Friday, September 5, 2014
Today, after hearing of Joan Rivers passing, some interesting thoughts I had.
I didn't know her, but as a comedian, when even then there were times I didn't car much for her humor. Yet, it saddened me very much. My thoughts were: Is it because she looked like 30 yrs. old? She was really 81. Would I have felt so sad if she looked like 80 yrs old? Probably not as sad. Yet, I am still thinking about how sad n her family and those who personally have known her, the real person under all that cosmetic surgery. Is it because so near her age am I?
If Betty White died tomorrow at her age would that create an everyday sadness for me to get over, No! Betty living a full, funny, and a non-surgical changing look. Is that why? Can I possibly live as long as Betty is living?
Then, Robin Williams.

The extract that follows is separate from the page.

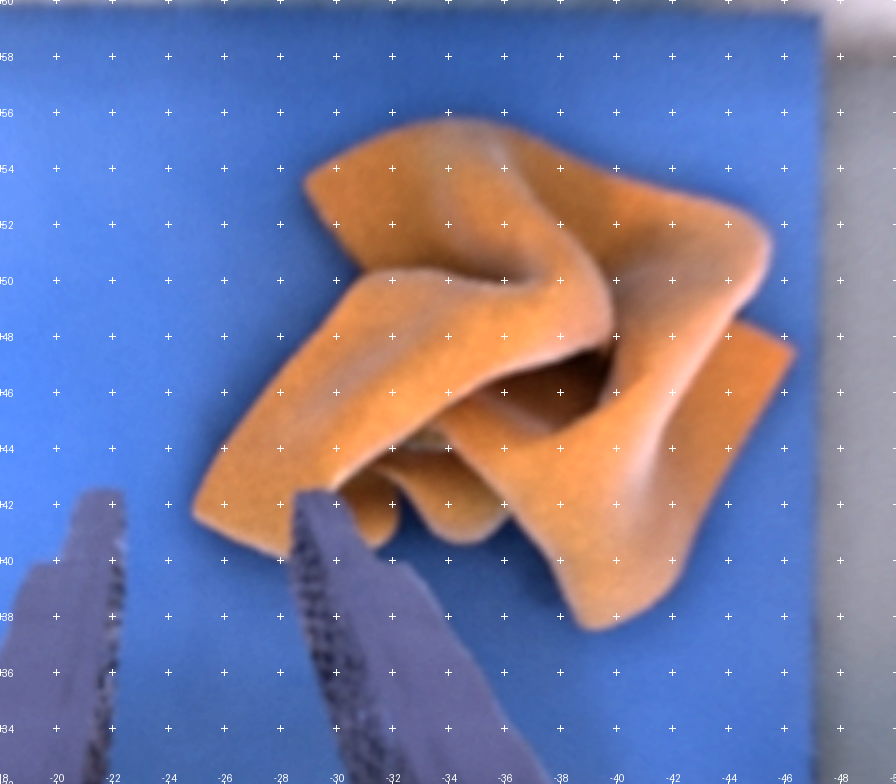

Took me a week to get over that one. I watched him grow from Mork and Mindy into a fine serious actor along with his comedy over the years. I didn't know him personally, why then did it affect me so? A tragic passing?
Then Lauren Bacall. Such a lady and her passing was without fan fare. I thought about her too, in such a way. I thought about her and Boggie, mostly their movies together as they were THE Movies in my generation. Didn't know her personally either and she didn't look 30 either. But I still was so saddened by her passing.

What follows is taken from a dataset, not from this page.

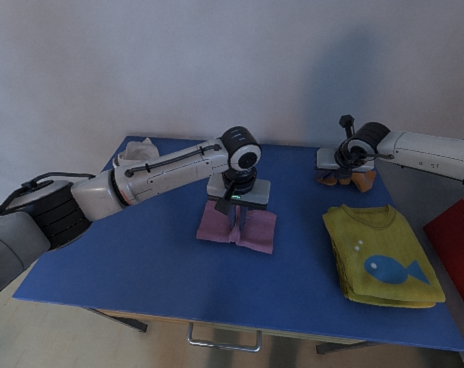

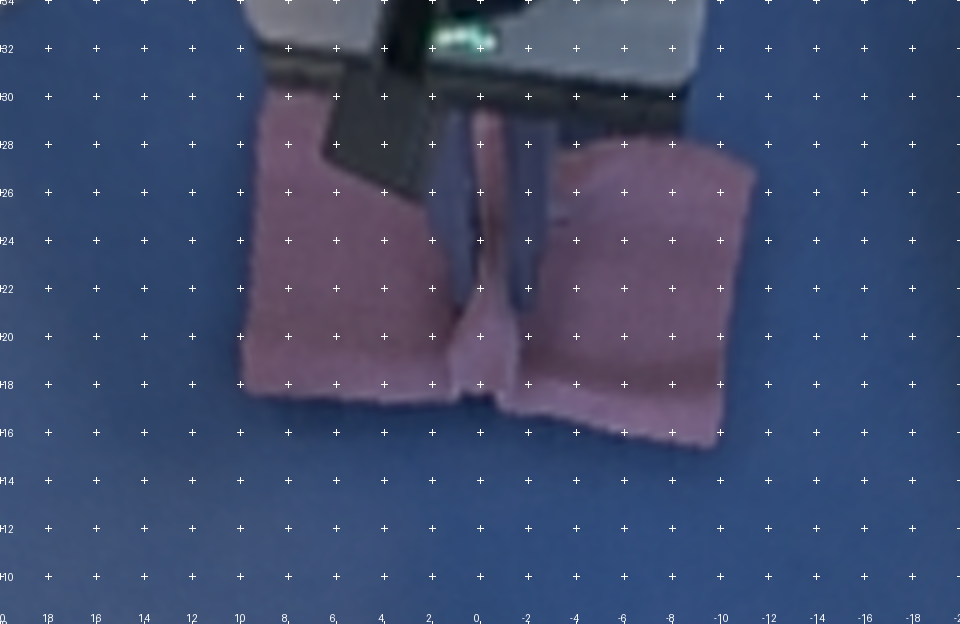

Now who could forget James Gardner. What a shock also! All of these wonderful entertainers of my generation gone all within a few weeks, even days of each other. These I have mentioned are but a few from my generation. The ones who entertained, made me laugh, made me cry, kept me company when alone. They are slowly leaving us these good ole actors and actresses.
Glad to have them back once in awhile appearing on the TV screen in old movies or shows. Leaving a legacy behind they are! WOW! Miss them!